I'm not convinced that most people are as concerned about the debt as they claim to be. I'm just not convinced that most of the people all riled up about the debt and government spending and Obama and etc, etc are really that deeply informed about the issues. I feel that most are being led around by the nose by unscrupulous entertainers that are making big money off their audience and by corporate interests who have their own agenda.

I know it's terribly snooty of me to say so, but I'm sorry the popular debate on the right has led with emotion demogaugery and sensationlism, not intellectual rigor. So what other conclusions am I to draw?

The irony is I am personally very skeptical of the effectiveness of large-scale government programs, but I find little on the conservative side of things to attach myself to in this country. The conservative point of view as poplularly expressed in the U.S. comes across as selfish, cynical, and intellectually bankrupt.

It depends on who you read but the conservatives have the benefit of history and the lessons of history, but they have a perceived weakness in that they want the public to be responsible for their own finances and lives and the public isn't that concerned, (until now). Usually a financial crisis or debt crisis spur change amongst the public and politicians know this from the left and the right. The public wants high government spending and low taxes which is unsustainable (see Greece). In that documentary I.O.U.S.A. politicians openly said that there would probably have to be a debt crisis before there is a groundswell of public support for curtailing government spending. In the end the public gets the government that they deserve. I certainly can see an entitlement behaviour in the West that started in the 1800s and keeps increasing with each new generation. So far there has never been a society that has achieved great wealth and power without becoming so complacent and lazy and selfish to not avoid decadence. There are usually periods of renewal but it's hard to guess the future. Whatever philosopher or sociologist that can find a way to keep a free society disciplined during periods of indefinite wealth indefinitely will be the philosopher to revere and learn from.

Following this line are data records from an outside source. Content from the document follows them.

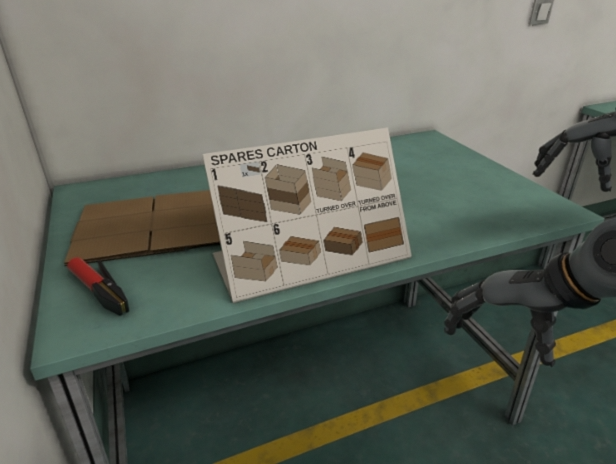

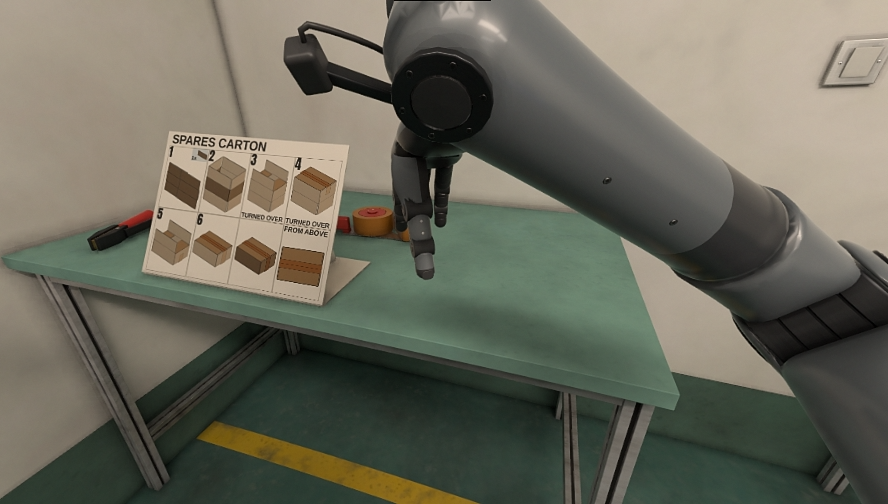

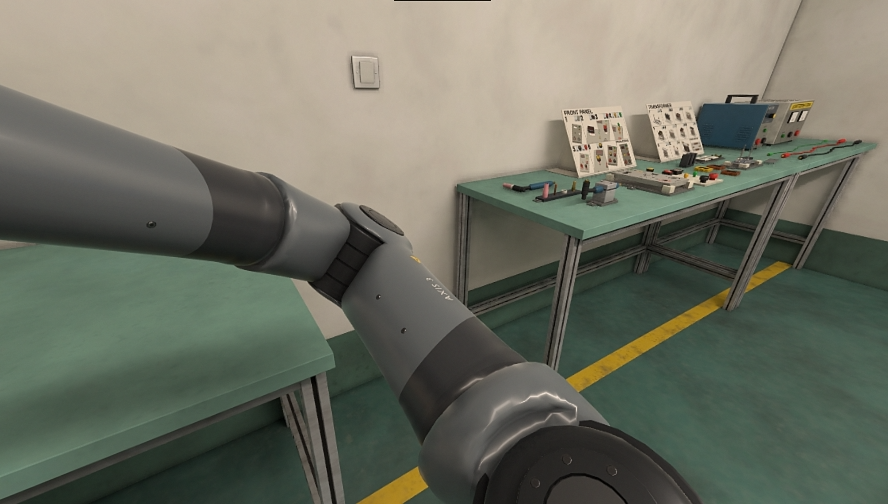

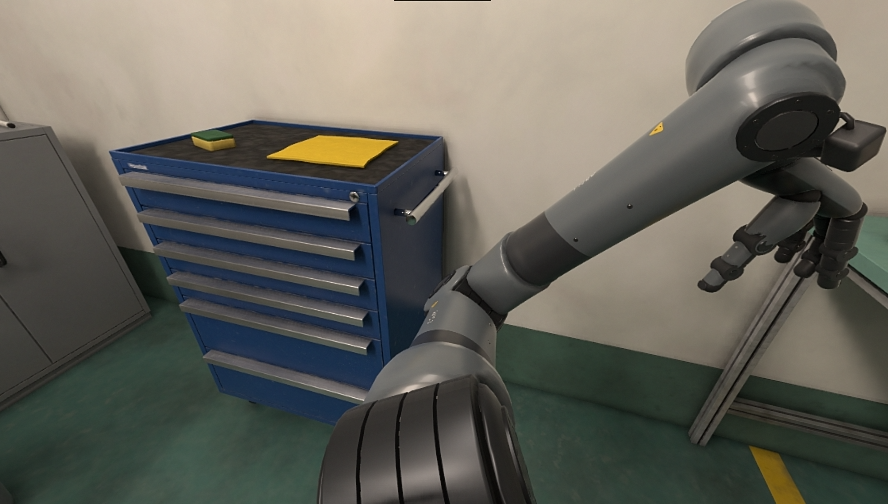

Unfortunately all I hear is crickets. :therethere: Until then humans have to learn the hard way and feel a sense of loss before they value something and by then it may be too late. In history societies with overtaxation and large bureaucracies with large benefits and few people described as middle class with the rest considered poor is often the norm. To have a large middle class and generally more equality would require the public to be inspired to achieve and produce more or equal to consumption and so far only modestly taxed societies have achieved this.

and "Ahnuld" is sounding the debt alarm:

http://online.wsj.com/article/SB100...5449813071709510.html?mod=WSJ_Opinion_LEADTop
 
Classical Liberals are different than reform liberals. Conservatives in the past were for mercantilism and Liberals for free trade. As liberal parties changed to reform liberalism the classical liberals moved into conservative parties. Of course this is more for my country but it's similar in most of the English speaking world. In Europe some conservatives are called Neo-Liberal so the term can still be applied to the right politically.

Well this is the wikipedia dumbed down version, but anyways...

In North America Conservatives don't like that Liberal was coopted by the left.

This isn't exactly true.
 
I read the article.

"And in the past 30 years, they've funneled more than $100 million into dozens of political organizations, many of which are trying to steer the country in a more libertarian direction."

Are you saying that is wrong?

God bless anyone promoting less goverment control and more personal freedom.

Liberty is worth more than 100 million.

Koch tried running several times and failed, he discovered that manufacturing opinion works better for his cause. Do I think that's wrong? I think it's disingenuous at the very least.

They are not exactly looking for more personal freedom, they just want their industry to regulated less so that they can cut more corners and make more money.